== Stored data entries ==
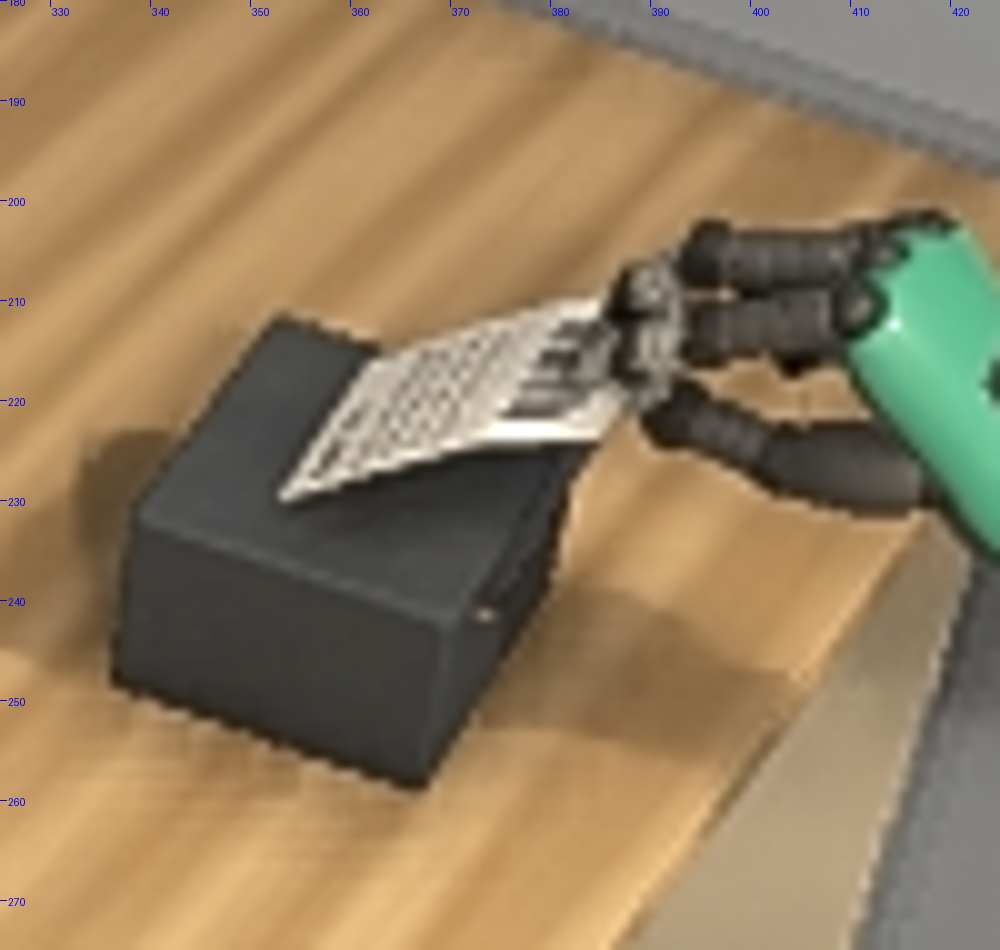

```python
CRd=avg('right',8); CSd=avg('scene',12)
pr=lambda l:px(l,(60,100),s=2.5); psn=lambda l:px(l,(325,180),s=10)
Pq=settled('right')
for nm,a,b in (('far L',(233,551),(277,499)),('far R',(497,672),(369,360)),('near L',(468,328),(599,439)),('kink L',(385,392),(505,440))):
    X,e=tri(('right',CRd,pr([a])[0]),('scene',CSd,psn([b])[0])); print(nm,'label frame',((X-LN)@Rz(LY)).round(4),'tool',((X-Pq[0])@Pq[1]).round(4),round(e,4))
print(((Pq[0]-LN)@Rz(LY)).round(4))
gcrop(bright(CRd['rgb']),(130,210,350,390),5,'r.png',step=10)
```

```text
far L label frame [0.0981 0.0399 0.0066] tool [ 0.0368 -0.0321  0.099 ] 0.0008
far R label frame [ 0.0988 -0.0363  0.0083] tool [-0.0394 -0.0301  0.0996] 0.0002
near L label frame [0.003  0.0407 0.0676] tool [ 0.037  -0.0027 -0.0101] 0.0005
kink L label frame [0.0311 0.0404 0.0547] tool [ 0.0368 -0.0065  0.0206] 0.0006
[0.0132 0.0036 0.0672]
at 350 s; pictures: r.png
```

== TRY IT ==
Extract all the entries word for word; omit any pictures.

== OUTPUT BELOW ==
```python
CRd=avg('right',8); CSd=avg('scene',12)
pr=lambda l:px(l,(60,100),s=2.5); psn=lambda l:px(l,(325,180),s=10)
Pq=settled('right')
for nm,a,b in (('far L',(233,551),(277,499)),('far R',(497,672),(369,360)),('near L',(468,328),(599,439)),('kink L',(385,392),(505,440))):
    X,e=tri(('right',CRd,pr([a])[0]),('scene',CSd,psn([b])[0])); print(nm,'label frame',((X-LN)@Rz(LY)).round(4),'tool',((X-Pq[0])@Pq[1]).round(4),round(e,4))
print(((Pq[0]-LN)@Rz(LY)).round(4))
gcrop(bright(CRd['rgb']),(130,210,350,390),5,'r.png',step=10)
```

```text
far L label frame [0.0981 0.0399 0.0066] tool [ 0.0368 -0.0321  0.099 ] 0.0008
far R label frame [ 0.0988 -0.0363  0.0083] tool [-0.0394 -0.0301  0.0996] 0.0002
near L label frame [0.003  0.0407 0.0676] tool [ 0.037  -0.0027 -0.0101] 0.0005
kink L label frame [0.0311 0.0404 0.0547] tool [ 0.0368 -0.0065  0.0206] 0.0006
[0.0132 0.0036 0.0672]
at 350 s; pictures: r.png
```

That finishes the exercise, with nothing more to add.